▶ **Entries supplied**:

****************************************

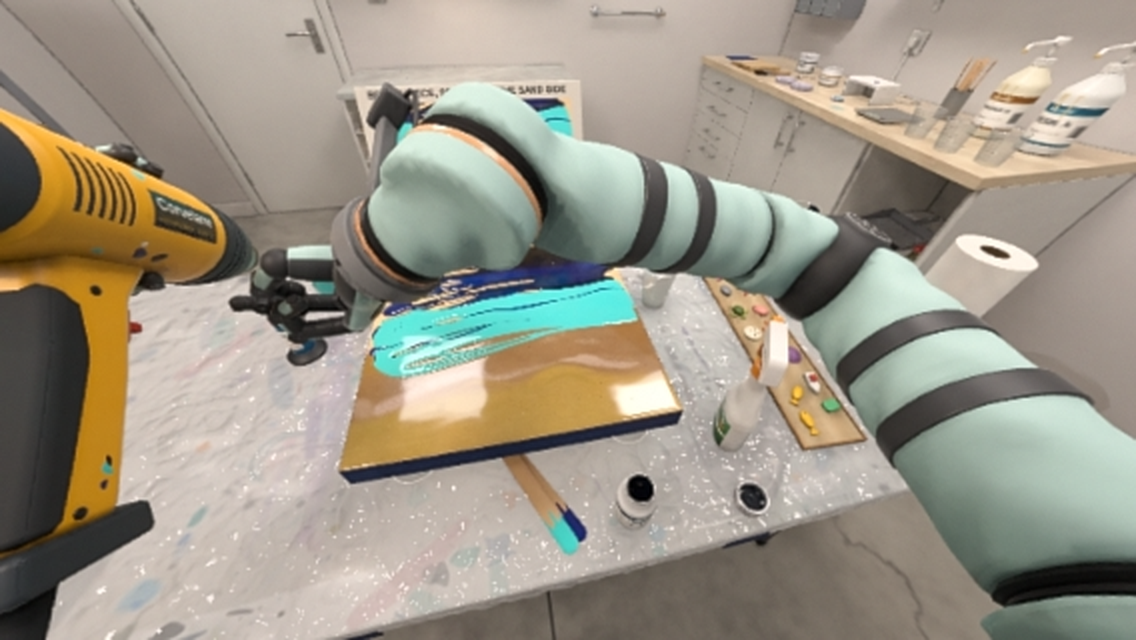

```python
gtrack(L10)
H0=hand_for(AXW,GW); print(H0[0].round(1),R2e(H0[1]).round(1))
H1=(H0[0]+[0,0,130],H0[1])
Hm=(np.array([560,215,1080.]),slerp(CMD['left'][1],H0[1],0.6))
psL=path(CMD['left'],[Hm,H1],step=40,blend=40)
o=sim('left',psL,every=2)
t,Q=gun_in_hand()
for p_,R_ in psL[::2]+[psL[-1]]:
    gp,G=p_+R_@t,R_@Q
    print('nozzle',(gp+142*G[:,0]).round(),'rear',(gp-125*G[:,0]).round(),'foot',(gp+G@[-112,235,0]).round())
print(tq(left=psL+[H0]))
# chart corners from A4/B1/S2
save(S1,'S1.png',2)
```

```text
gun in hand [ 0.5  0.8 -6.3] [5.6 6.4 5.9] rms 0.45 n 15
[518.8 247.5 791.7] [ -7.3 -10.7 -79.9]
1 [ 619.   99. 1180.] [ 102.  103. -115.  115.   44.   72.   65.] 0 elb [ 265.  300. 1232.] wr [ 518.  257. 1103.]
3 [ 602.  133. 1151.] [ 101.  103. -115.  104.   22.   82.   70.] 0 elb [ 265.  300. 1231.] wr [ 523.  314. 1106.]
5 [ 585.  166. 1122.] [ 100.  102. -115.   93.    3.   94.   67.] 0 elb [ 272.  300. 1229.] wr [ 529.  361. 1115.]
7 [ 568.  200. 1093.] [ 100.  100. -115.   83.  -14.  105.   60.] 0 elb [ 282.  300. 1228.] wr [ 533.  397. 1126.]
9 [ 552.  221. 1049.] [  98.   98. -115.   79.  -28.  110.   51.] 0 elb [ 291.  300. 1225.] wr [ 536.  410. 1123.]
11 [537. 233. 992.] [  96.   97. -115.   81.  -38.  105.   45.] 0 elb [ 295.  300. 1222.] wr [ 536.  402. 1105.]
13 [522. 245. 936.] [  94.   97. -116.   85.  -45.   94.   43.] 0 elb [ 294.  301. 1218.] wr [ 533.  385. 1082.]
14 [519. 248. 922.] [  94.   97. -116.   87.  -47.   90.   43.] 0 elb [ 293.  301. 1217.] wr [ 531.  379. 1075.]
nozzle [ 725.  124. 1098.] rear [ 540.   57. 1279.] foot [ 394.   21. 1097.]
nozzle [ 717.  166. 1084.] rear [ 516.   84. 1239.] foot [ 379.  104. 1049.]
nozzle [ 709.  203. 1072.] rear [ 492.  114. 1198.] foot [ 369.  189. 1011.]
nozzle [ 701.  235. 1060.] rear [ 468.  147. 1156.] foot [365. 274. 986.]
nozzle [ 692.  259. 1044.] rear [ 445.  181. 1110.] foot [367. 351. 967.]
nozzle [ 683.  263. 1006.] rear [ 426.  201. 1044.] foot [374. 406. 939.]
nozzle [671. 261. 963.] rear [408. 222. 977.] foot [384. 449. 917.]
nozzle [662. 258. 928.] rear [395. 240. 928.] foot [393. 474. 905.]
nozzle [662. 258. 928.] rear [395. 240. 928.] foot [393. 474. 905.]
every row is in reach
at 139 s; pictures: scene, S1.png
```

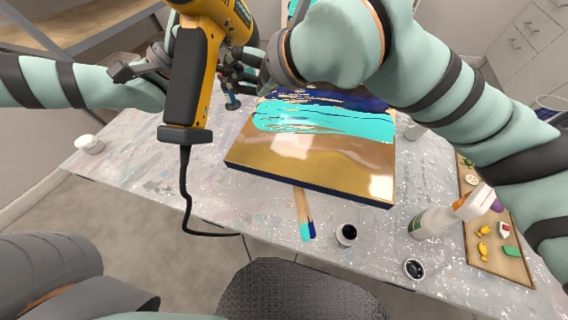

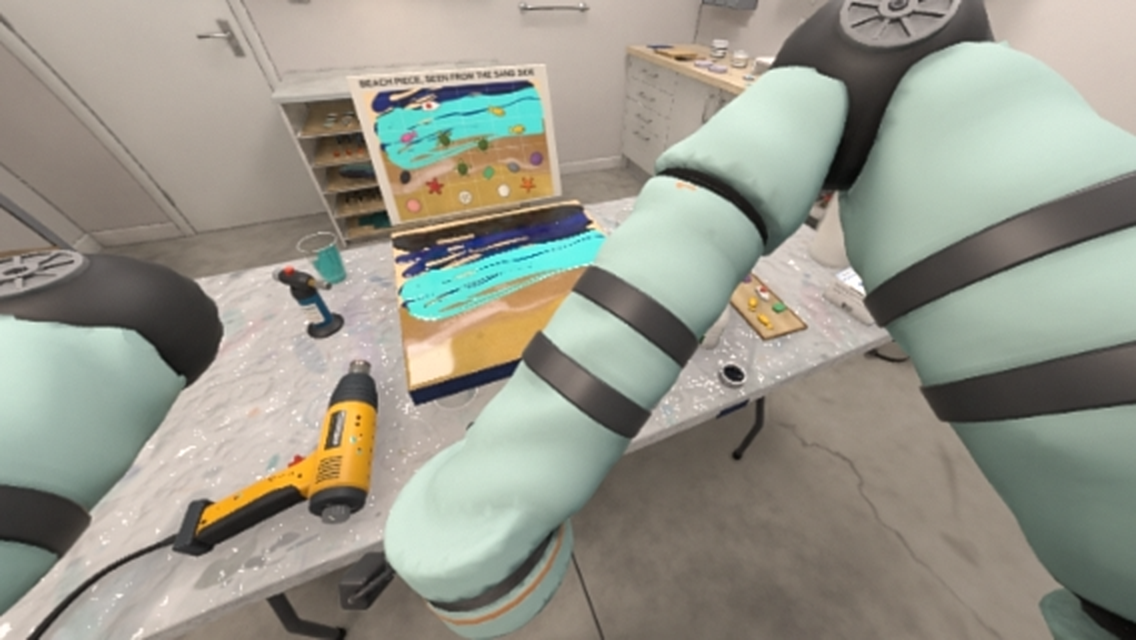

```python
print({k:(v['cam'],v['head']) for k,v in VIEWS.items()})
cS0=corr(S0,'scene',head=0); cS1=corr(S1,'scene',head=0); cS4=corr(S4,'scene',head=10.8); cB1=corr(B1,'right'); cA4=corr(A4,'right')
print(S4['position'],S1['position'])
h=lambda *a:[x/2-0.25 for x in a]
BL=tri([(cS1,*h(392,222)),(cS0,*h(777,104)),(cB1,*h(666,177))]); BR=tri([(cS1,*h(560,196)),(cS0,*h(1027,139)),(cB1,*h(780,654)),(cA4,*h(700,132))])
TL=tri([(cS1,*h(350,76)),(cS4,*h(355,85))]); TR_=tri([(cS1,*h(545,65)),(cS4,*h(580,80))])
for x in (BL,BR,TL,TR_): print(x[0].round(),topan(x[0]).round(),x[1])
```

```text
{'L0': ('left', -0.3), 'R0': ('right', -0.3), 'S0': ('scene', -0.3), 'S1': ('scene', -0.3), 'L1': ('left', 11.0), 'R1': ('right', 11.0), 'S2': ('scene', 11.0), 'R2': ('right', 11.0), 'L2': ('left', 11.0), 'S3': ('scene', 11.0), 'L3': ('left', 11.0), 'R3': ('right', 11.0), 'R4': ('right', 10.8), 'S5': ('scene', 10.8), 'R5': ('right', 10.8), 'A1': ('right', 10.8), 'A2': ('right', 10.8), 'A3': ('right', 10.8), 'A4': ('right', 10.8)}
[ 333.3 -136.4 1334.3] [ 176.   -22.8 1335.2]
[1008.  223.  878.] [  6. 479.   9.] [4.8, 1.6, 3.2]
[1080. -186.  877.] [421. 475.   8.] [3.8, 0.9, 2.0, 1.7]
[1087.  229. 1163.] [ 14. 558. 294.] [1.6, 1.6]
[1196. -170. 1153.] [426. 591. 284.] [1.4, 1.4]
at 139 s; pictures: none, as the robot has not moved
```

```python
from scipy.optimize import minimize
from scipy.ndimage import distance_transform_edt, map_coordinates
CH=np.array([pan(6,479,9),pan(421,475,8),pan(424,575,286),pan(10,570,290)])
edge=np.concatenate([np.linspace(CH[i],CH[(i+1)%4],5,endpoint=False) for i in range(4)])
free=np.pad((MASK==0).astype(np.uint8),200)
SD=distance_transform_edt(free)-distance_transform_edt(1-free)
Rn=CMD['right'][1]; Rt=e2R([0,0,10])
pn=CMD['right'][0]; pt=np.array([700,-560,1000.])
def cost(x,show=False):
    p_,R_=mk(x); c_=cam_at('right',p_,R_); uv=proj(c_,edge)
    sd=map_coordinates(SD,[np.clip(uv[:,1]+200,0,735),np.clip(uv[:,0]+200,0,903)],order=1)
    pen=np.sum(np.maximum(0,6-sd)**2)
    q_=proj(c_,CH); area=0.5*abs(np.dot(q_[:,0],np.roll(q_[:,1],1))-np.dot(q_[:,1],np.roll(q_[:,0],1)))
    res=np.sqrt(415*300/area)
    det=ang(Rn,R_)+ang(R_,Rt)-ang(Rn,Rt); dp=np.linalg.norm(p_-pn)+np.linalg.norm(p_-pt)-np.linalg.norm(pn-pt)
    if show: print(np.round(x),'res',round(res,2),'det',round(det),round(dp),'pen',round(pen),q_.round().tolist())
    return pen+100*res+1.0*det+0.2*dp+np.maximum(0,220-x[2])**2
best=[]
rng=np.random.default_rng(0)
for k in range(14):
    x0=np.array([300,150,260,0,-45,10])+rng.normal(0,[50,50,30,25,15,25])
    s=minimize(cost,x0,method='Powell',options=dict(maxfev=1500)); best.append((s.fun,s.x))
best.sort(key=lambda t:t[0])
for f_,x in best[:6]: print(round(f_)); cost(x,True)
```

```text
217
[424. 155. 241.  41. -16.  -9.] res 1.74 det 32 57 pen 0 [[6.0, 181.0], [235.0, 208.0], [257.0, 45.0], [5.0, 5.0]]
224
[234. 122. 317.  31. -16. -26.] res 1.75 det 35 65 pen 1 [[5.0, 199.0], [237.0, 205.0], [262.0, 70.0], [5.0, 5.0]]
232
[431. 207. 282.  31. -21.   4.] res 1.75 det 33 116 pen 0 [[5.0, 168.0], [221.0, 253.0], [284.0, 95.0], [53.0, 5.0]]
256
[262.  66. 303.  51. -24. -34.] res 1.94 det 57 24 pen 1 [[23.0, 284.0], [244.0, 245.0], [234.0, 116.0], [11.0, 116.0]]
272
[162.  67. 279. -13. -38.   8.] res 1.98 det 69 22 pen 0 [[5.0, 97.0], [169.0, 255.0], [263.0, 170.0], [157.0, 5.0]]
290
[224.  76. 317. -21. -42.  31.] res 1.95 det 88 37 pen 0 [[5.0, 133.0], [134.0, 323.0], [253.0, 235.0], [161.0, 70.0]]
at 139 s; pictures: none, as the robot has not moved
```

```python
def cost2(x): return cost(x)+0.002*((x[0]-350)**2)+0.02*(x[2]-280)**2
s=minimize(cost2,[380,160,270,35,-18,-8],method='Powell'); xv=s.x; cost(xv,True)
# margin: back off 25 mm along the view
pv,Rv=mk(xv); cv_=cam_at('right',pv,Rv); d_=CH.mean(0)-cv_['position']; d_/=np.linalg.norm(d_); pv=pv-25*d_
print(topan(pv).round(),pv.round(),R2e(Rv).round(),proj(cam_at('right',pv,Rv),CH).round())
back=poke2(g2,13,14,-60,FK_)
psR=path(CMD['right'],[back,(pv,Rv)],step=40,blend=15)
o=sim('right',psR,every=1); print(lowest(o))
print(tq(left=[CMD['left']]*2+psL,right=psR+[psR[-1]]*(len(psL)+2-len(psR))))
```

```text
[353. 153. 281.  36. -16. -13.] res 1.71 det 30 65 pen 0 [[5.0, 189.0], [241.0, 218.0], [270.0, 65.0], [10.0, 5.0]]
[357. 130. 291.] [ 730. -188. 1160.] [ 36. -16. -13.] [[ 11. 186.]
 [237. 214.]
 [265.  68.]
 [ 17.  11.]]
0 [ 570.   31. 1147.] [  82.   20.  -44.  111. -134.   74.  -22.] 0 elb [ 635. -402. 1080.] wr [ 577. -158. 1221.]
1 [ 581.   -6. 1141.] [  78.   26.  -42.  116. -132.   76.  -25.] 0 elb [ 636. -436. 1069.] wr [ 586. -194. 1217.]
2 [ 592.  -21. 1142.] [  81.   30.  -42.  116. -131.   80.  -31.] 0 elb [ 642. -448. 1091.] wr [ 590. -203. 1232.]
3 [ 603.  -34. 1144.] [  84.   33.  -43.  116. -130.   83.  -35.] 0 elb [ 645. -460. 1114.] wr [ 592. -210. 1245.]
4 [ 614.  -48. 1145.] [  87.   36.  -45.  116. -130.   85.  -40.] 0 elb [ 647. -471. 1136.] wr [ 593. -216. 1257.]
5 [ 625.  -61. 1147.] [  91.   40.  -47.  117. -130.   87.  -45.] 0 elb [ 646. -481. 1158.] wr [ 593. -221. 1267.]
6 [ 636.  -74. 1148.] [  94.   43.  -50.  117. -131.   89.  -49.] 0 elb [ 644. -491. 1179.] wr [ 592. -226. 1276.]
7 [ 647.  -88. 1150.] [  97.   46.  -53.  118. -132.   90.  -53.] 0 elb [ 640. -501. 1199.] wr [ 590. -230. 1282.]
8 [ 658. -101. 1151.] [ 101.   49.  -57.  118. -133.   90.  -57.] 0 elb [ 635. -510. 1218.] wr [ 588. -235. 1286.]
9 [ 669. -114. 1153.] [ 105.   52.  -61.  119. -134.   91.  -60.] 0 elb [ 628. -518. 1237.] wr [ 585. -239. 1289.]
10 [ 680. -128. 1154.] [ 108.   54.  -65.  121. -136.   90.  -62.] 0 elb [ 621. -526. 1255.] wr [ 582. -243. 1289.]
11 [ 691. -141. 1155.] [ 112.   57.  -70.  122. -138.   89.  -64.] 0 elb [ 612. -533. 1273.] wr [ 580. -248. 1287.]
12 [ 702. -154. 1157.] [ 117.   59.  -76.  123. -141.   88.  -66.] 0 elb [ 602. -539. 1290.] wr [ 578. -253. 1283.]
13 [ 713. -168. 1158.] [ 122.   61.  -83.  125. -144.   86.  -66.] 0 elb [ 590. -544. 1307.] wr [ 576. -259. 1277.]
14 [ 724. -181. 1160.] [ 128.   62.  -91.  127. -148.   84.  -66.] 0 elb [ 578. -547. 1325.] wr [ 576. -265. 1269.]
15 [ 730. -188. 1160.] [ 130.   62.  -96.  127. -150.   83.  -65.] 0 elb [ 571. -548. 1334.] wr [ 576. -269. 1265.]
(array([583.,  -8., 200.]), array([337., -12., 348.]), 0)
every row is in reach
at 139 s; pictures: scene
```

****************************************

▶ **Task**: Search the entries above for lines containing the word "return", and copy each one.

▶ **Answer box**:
    return pen+100*res+1.0*det+0.2*dp+np.maximum(0,220-x[2])**2
def cost2(x): return cost(x)+0.002*((x[0]-350)**2)+0.02*(x[2]-280)**2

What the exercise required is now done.